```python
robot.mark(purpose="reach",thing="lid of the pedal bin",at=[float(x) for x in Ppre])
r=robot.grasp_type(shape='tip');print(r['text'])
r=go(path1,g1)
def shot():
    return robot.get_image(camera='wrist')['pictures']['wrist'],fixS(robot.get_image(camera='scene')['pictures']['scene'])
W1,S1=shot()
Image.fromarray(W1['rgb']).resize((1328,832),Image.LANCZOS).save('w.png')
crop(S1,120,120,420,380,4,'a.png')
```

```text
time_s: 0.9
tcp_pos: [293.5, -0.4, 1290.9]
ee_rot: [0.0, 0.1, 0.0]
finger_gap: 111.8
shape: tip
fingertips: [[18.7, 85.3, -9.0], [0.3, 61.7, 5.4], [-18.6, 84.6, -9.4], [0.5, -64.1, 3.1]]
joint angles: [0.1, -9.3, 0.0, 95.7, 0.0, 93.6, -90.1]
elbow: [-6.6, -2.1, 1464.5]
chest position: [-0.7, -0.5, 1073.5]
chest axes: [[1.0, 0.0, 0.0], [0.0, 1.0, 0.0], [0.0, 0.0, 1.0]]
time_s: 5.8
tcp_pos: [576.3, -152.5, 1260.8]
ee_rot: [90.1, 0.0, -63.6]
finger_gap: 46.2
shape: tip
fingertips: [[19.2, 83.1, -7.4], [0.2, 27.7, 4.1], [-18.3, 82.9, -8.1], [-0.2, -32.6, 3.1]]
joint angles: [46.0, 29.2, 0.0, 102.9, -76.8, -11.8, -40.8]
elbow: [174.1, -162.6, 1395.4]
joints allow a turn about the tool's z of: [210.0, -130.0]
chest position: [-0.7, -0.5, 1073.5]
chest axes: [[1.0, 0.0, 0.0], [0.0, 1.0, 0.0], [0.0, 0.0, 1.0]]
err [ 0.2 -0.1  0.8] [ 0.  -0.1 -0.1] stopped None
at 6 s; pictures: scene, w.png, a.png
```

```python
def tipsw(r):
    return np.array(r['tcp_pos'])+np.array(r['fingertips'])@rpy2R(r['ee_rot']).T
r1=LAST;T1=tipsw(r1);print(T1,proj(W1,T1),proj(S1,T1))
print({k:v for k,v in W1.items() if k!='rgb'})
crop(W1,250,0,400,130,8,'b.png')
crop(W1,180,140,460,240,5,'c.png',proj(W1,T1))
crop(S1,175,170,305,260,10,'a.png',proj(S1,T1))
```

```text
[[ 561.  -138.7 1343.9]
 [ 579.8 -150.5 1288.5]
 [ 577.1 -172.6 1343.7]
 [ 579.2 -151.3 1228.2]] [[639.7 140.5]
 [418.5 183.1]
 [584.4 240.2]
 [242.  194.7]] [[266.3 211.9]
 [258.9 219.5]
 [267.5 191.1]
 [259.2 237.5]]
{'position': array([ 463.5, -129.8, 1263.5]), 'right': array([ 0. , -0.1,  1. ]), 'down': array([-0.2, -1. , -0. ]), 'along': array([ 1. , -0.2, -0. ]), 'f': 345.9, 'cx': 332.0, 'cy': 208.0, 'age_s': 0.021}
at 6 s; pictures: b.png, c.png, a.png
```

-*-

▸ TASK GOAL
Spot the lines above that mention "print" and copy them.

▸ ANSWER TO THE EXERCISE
r=robot.grasp_type(shape='tip');print(r['text'])
r1=LAST;T1=tipsw(r1);print(T1,proj(W1,T1),proj(S1,T1))
print({k:v for k,v in W1.items() if k!='rgb'})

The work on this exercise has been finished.